Executive Chairman Richard D. Kinder addressed the impact of global geopolitical tensions, noting that conflicts in Ukraine and the Middle East have created significant commodity price volatility. However, he emphasized that Kinder Morgan's fee-based model with creditworthy shippers provides insulation from this volatility. "Longer-term, these global conflicts highlight the benefits of securing liquified natural gas supplies from the United States, driving incremental demand for the services we provide," Kinder explained.
Management also announced a strategic acquisition of Monument Pipeline for $505 million, adding 225 miles of pipelines serving the Houston metropolitan area. The system comes with long-term take-or-pay contracts averaging nine years remaining term and is expected to achieve a medium-term EBITDA multiple below 8.0 times.
What to Watch
Several major growth catalysts are approaching critical milestones that investors should monitor closely. The $1.8 billion Trident Intrastate Pipeline, designed to deliver 2 billion cubic feet per day of natural gas from Katy to Port Arthur, Texas, remains on track for first phase completion in Q1 2027. Due to staggered contract start dates, the project will generate only 30% of its full run-rate EBITDA in 2027, providing significant earnings growth potential in 2028 and beyond.
The Federal Energy Regulatory Commission is expected to issue certificates for two massive expansion projects in July 2026. The South System Expansion 4, representing a $1.8 billion investment for KMI, would increase capacity by 1.3 billion cubic feet per day with phases completing in Q4 2028 and Q4 2029. The $1.7 billion Mississippi Crossing project could begin service as early as Q2 2028.

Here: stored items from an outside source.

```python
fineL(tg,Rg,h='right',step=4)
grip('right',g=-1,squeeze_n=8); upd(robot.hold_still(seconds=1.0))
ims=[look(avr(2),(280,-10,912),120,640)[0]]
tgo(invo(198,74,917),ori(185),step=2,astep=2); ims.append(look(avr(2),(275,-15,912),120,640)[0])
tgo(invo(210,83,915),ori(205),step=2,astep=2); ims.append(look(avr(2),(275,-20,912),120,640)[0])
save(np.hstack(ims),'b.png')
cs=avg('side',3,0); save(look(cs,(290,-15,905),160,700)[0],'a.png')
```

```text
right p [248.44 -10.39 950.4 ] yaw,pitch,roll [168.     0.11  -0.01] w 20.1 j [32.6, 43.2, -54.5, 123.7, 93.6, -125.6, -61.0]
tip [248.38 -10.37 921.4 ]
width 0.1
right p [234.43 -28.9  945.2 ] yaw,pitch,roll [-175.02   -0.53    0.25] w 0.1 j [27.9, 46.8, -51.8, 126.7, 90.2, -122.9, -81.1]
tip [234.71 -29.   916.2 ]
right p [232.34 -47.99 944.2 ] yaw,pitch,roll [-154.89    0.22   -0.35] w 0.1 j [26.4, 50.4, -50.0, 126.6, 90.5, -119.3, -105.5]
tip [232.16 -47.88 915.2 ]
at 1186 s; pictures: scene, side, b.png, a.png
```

Management's 2026 guidance calls for adjusted EPS of $1.36, up 5% from 2025, with adjusted EBITDA growing 2% to $8.6 billion. However, the company is already tracking ahead of budget by more than 3%, and these projections exclude contributions from the Monument Pipeline acquisition closing in Q2 2026.
The combination of 90% pipeline utilization, a $10.1 billion project backlog, and accelerating demand from power generation and LNG exports positions Kinder Morgan to deliver consistent growth. With winter weather demonstrating the earning power of its natural gas infrastructure and multiple expansion projects approaching completion, the company appears well-positioned to exceed its conservative guidance targets.